The authors introduce Harness-1, a 20B search agent that achieves the strongest average recall among open-source retrieval models while remaining competitive with larger frontier models. The results highlight that the agent's performance relies heavily on a stateful harness design, which enables better generalization on held-out transfer benchmarks compared to training data sources. Ablation experiments further demonstrate that specific harness mechanisms are essential for high-quality evidence curation, as removing them leads to significant performance degradation. Harness-1 outperforms other open-source agents and most frontier models in average curated recall, with only Opus-4.6 performing better on average. The model exhibits superior transfer capabilities, showing larger performance gains on benchmarks excluded from training compared to those included in the training set. Disabling individual harness mechanisms results in consistent drops in recall and final-answer accuracy, validating the importance of the stateful interface.

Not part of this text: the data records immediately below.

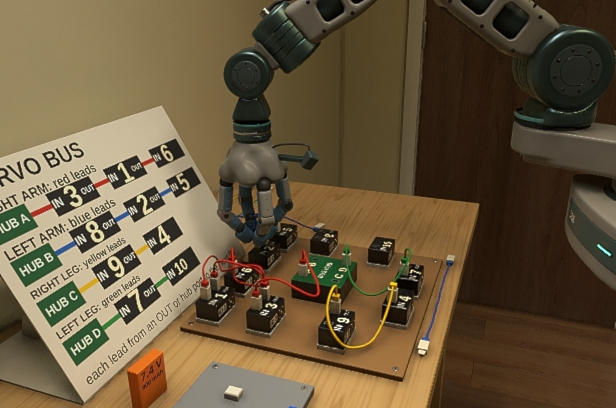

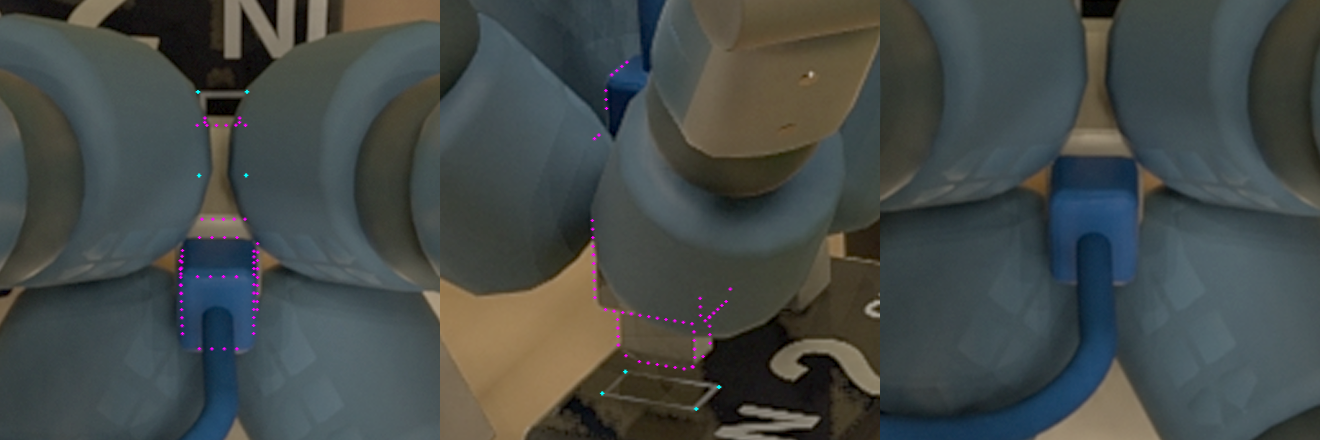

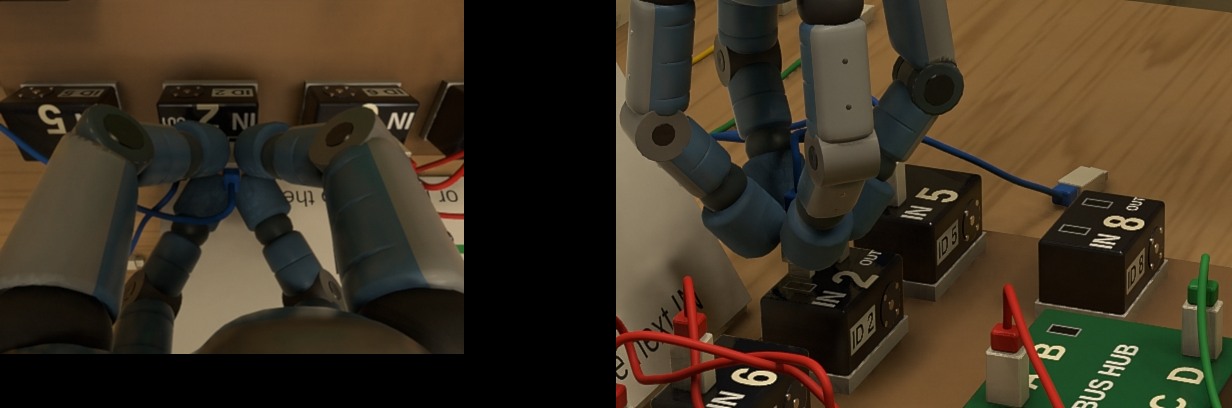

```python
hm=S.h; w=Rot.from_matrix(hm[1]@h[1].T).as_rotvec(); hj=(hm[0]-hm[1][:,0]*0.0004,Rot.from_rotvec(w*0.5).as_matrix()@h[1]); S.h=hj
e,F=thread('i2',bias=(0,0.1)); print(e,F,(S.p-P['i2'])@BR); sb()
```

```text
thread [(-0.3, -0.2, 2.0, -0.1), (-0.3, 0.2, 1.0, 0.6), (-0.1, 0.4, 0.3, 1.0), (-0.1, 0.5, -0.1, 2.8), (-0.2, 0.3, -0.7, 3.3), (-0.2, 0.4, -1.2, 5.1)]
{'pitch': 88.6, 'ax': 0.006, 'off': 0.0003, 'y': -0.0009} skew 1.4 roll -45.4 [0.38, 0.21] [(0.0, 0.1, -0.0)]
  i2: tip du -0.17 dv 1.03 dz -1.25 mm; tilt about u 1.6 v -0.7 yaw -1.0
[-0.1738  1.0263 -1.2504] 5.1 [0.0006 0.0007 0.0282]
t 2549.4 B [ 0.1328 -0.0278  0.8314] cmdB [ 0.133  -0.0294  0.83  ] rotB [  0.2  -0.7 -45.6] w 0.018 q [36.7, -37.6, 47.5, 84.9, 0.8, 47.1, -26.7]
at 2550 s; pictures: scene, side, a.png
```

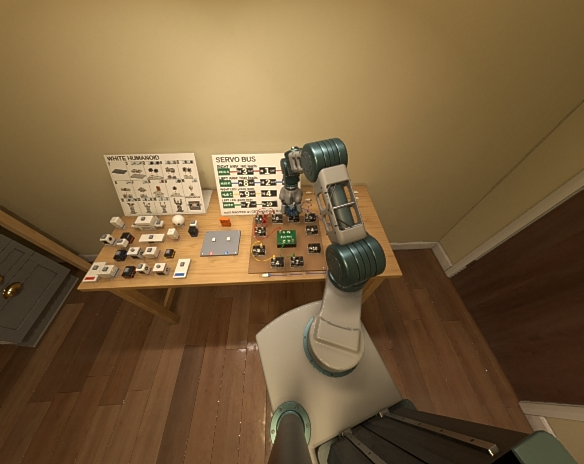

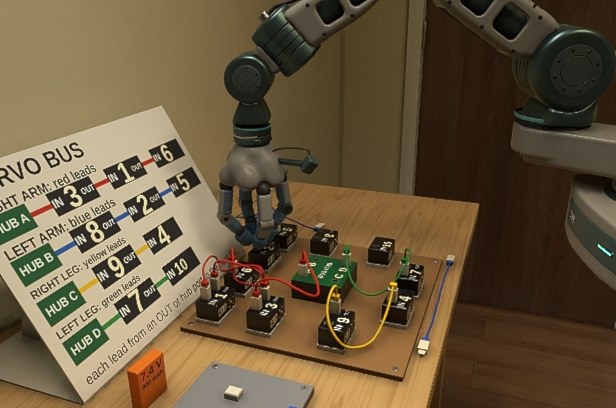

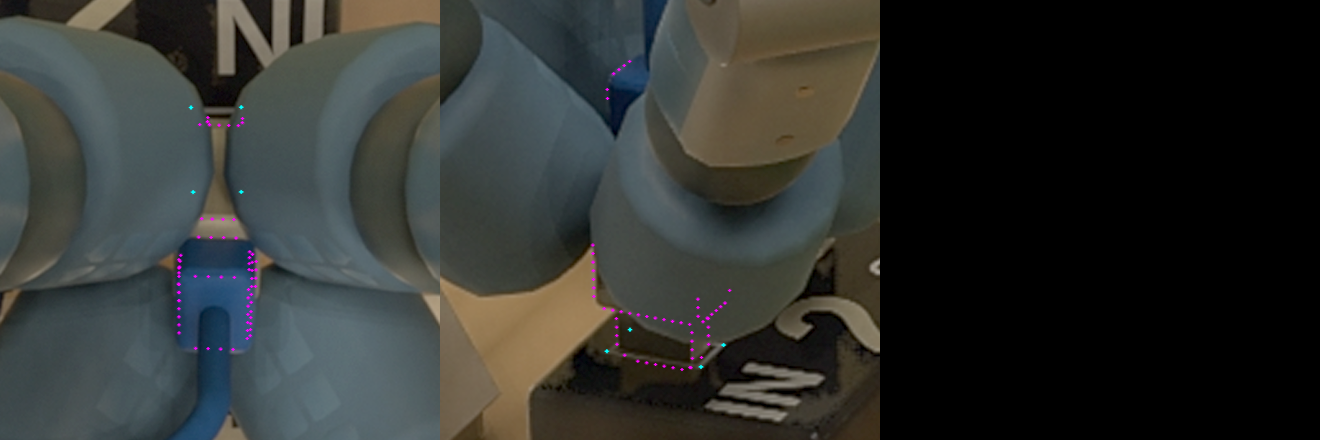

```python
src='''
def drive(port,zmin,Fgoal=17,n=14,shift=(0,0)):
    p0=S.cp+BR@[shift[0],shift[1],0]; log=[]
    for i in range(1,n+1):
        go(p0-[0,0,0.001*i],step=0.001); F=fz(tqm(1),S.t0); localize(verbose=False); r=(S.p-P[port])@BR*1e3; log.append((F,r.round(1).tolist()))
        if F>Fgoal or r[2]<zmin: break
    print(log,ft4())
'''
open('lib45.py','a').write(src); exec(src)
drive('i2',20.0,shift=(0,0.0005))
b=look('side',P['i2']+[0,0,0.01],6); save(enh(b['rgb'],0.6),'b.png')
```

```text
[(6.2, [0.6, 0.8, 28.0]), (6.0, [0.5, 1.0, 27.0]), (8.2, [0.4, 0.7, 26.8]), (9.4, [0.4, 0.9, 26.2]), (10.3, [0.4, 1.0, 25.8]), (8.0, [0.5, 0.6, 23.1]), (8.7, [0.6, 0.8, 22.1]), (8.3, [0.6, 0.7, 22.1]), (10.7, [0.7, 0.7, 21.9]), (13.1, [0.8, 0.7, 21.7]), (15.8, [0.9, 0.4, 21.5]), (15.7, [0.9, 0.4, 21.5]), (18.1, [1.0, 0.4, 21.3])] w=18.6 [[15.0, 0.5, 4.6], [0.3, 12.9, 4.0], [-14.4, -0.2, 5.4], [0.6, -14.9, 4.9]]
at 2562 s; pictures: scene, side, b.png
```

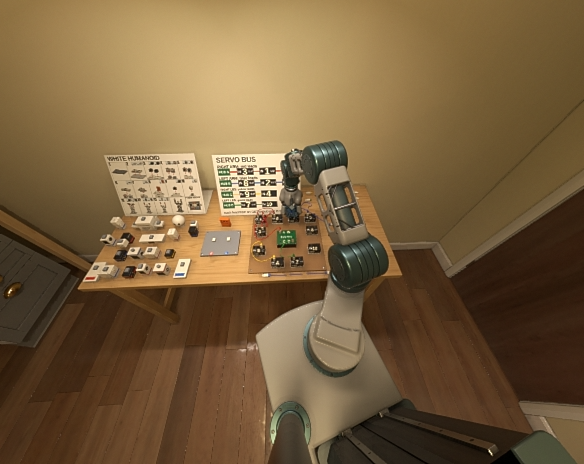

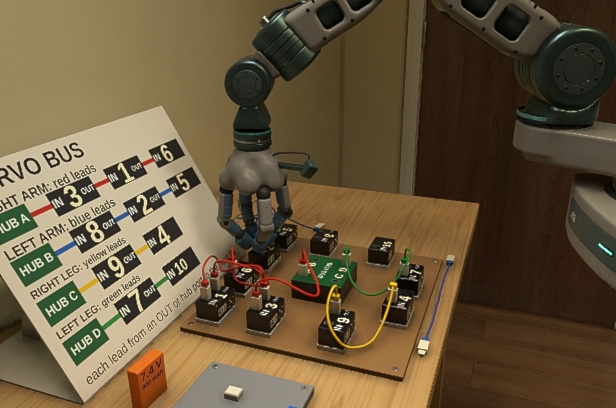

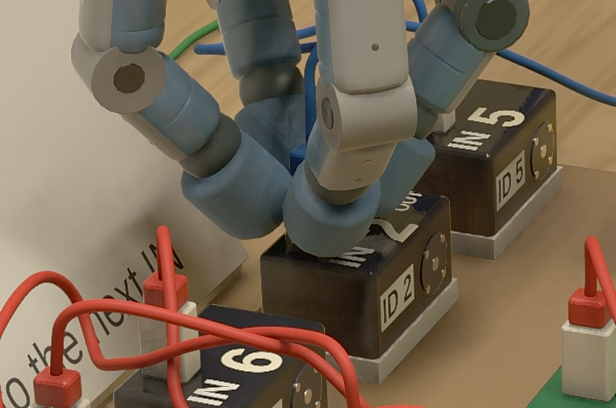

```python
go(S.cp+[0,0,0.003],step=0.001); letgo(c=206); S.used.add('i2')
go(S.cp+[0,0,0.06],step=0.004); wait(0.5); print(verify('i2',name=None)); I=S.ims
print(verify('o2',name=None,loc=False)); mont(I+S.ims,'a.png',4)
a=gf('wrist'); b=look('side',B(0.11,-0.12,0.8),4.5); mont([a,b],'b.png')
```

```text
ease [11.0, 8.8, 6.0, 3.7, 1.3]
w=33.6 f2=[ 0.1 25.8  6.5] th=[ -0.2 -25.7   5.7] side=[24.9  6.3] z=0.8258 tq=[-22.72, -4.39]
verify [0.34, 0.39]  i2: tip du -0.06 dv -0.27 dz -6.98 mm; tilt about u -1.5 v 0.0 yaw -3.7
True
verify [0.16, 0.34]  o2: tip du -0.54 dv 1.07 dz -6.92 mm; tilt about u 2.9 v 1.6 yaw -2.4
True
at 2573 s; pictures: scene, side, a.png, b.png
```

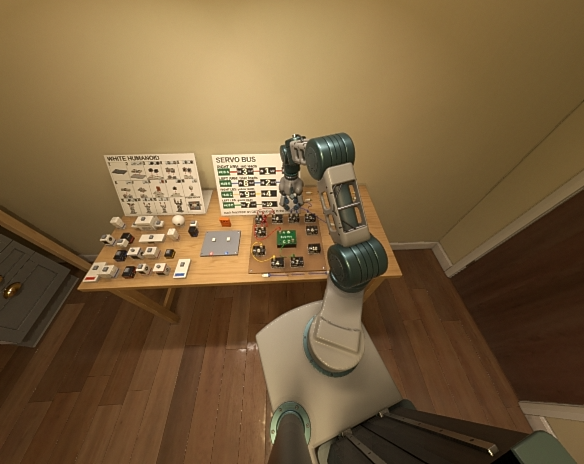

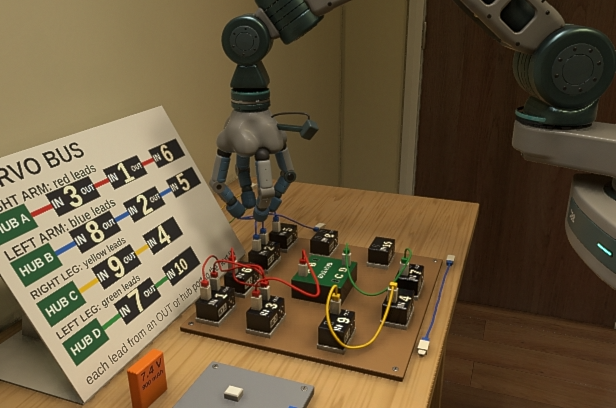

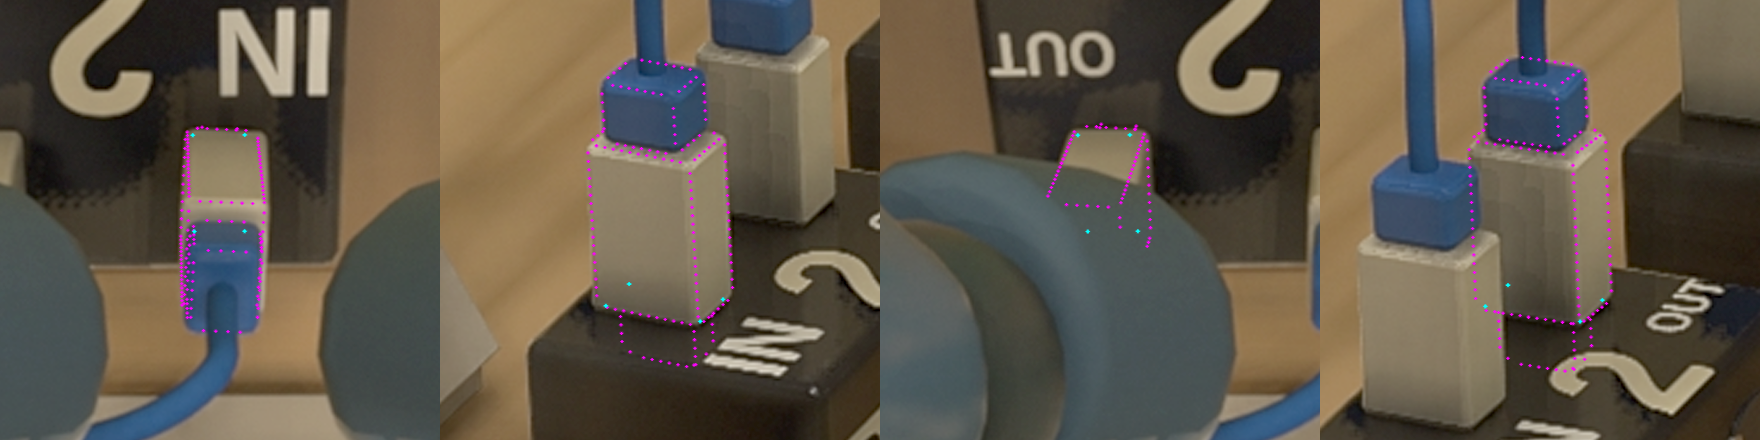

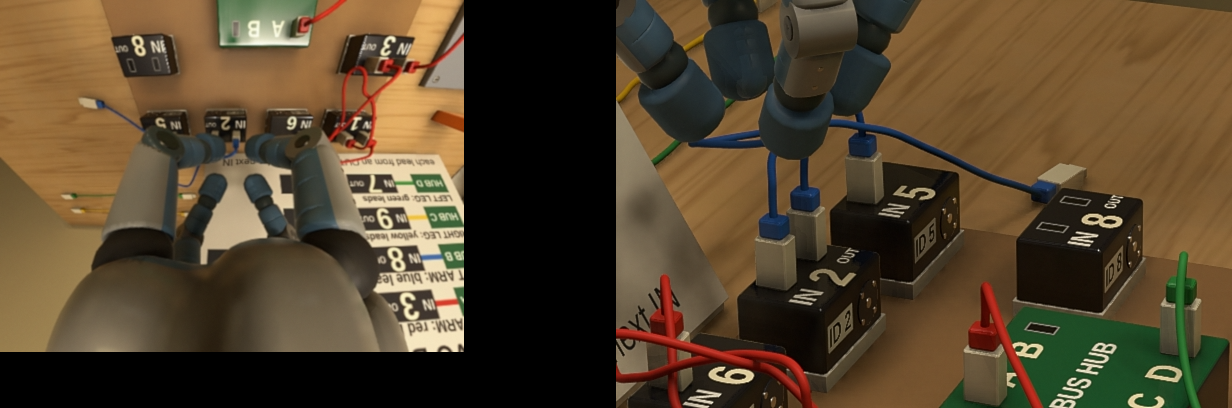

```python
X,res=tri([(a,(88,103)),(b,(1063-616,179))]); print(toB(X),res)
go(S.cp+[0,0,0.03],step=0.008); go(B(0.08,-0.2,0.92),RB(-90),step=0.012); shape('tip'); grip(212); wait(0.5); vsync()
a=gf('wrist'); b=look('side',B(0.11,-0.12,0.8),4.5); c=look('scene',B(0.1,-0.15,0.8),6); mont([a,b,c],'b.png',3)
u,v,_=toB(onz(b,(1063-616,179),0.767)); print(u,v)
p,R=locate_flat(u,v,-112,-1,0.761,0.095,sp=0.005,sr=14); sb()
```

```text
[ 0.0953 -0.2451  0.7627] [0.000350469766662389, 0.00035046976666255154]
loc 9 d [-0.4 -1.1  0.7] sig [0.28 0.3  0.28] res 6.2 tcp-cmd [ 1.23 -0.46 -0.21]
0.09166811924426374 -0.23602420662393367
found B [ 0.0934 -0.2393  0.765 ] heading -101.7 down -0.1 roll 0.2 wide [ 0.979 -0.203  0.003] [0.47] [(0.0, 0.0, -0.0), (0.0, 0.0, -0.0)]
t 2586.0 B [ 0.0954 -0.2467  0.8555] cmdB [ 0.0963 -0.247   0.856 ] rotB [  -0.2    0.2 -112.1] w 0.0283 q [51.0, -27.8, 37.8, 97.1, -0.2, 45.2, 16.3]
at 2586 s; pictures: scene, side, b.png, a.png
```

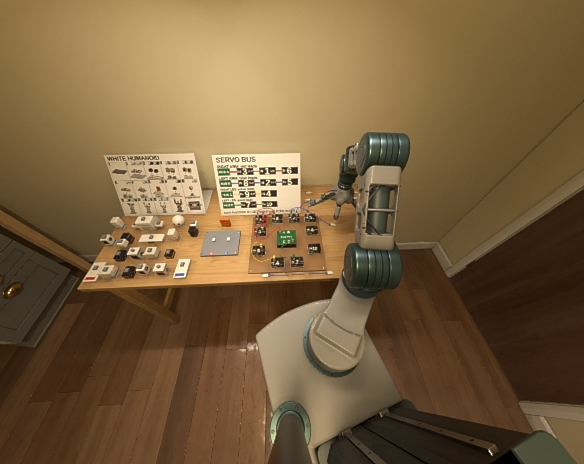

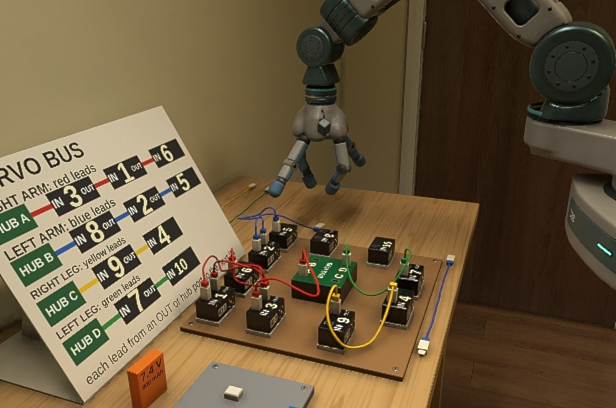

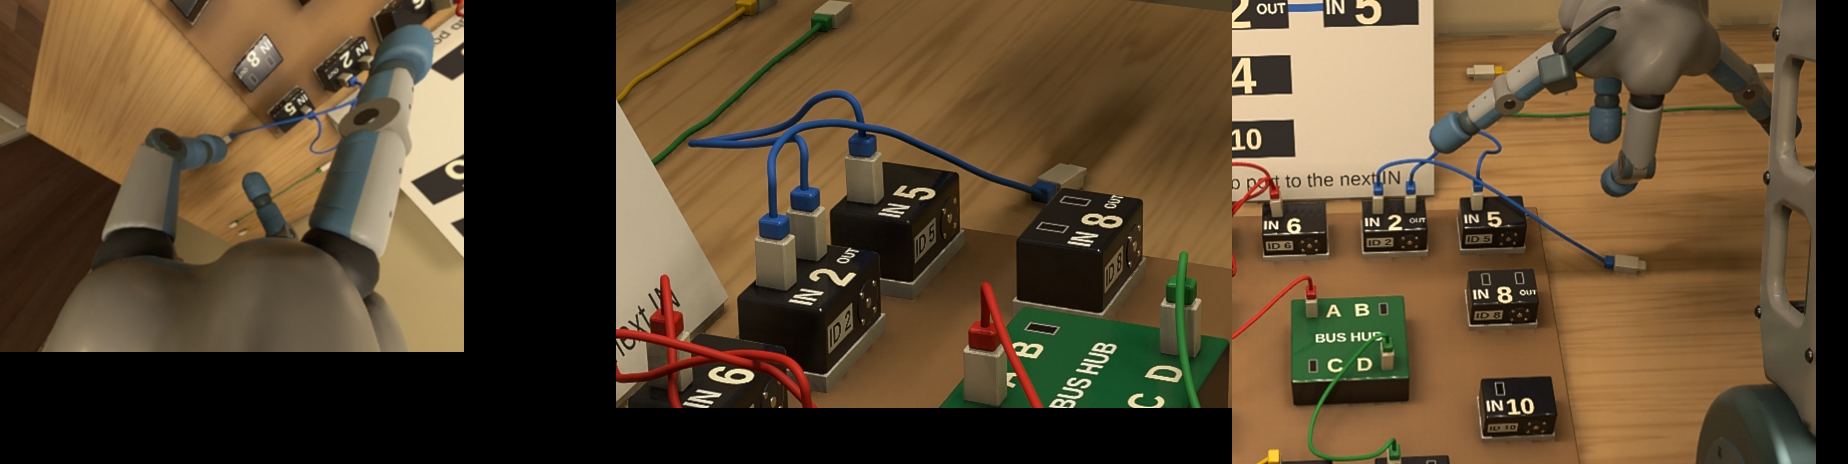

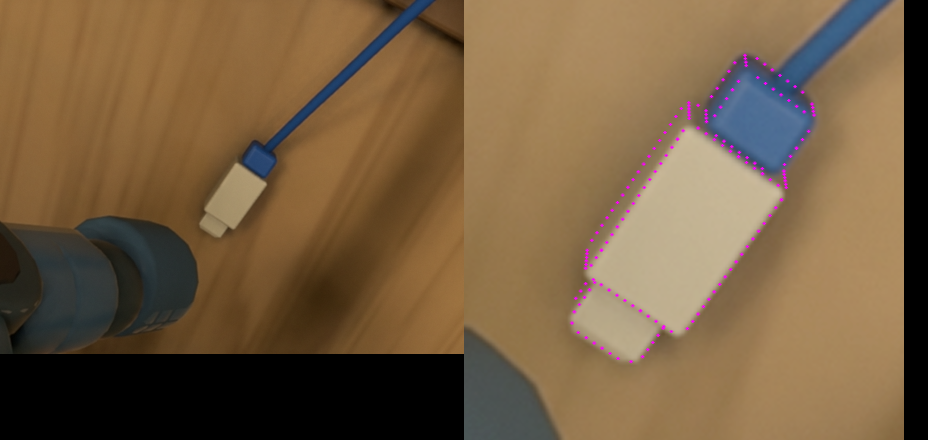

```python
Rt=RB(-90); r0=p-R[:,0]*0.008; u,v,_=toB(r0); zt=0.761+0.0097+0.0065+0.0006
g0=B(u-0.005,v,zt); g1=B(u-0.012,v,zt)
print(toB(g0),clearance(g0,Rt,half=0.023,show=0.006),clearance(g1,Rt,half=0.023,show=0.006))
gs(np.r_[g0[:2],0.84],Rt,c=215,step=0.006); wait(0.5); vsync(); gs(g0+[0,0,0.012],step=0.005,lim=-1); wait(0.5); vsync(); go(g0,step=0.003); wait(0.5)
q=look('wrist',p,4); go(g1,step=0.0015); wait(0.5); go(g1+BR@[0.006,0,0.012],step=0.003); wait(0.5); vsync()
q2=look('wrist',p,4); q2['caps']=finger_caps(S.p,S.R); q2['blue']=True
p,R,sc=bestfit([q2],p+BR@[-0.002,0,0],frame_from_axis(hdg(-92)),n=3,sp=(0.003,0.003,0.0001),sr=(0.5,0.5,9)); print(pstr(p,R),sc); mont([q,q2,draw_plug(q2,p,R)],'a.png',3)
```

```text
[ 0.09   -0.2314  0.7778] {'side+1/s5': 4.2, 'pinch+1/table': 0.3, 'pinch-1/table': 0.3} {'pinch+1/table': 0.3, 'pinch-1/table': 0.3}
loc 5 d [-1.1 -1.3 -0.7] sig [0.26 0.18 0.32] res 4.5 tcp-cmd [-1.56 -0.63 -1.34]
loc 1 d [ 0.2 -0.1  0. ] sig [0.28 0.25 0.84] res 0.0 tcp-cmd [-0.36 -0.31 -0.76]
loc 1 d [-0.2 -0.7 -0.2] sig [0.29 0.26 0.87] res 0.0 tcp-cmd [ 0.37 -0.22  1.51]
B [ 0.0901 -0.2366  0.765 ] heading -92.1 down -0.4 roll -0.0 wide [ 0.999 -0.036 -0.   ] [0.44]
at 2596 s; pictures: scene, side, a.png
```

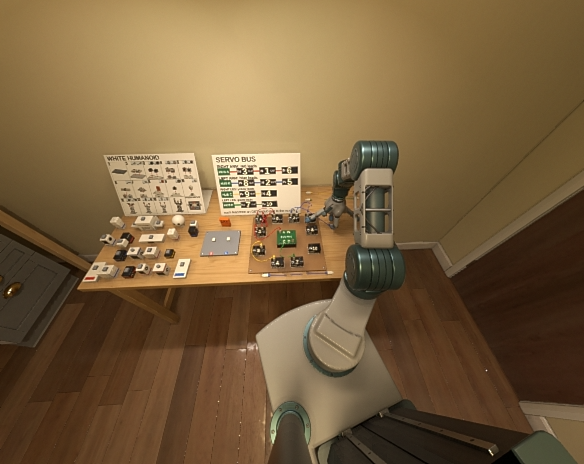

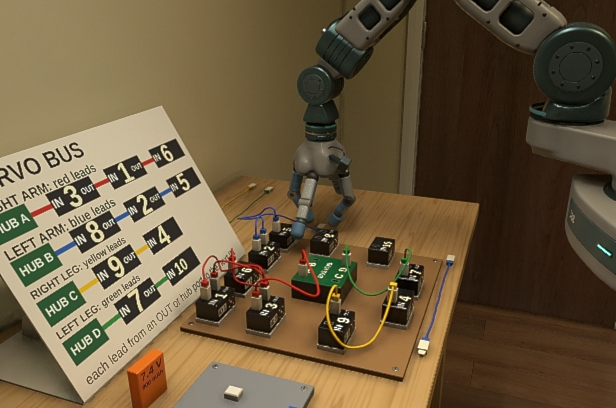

The the the table presents an ablation study of the Harness-1 system on the BrowseComp+ benchmark, isolating the impact of individual inference-time mechanisms. The results demonstrate that most components, such as importance tagging and evidence graphs, are critical for maintaining search quality, as disabling them leads to performance degradation. Furthermore, removing all harness mechanisms simultaneously causes a more severe decline in recall than any single ablation, confirming that the stateful interface is fundamental to the agent's ability to curate evidence effectively. Disabling most individual harness mechanisms results in consistent decreases in Final-Answer Recall. The cumulative effect of the harness is significant, with the full system outperforming the version with all mechanisms disabled by a wide margin. Content fingerprint deduplication is the sole exception, showing a slight performance gain when removed due to the presence of near-duplicate gold documents in the dataset.
The authors evaluate Harness-1 against open-source and frontier retrieval models to assess recall and transfer capabilities. Ablation studies on the BrowseComp+ benchmark isolate the impact of individual inference-time mechanisms, revealing that components such as importance tagging and evidence graphs are critical for maintaining search quality. These results confirm that the stateful harness design is fundamental to effective evidence curation, as disabling these mechanisms consistently leads to significant performance degradation in recall and final-answer accuracy.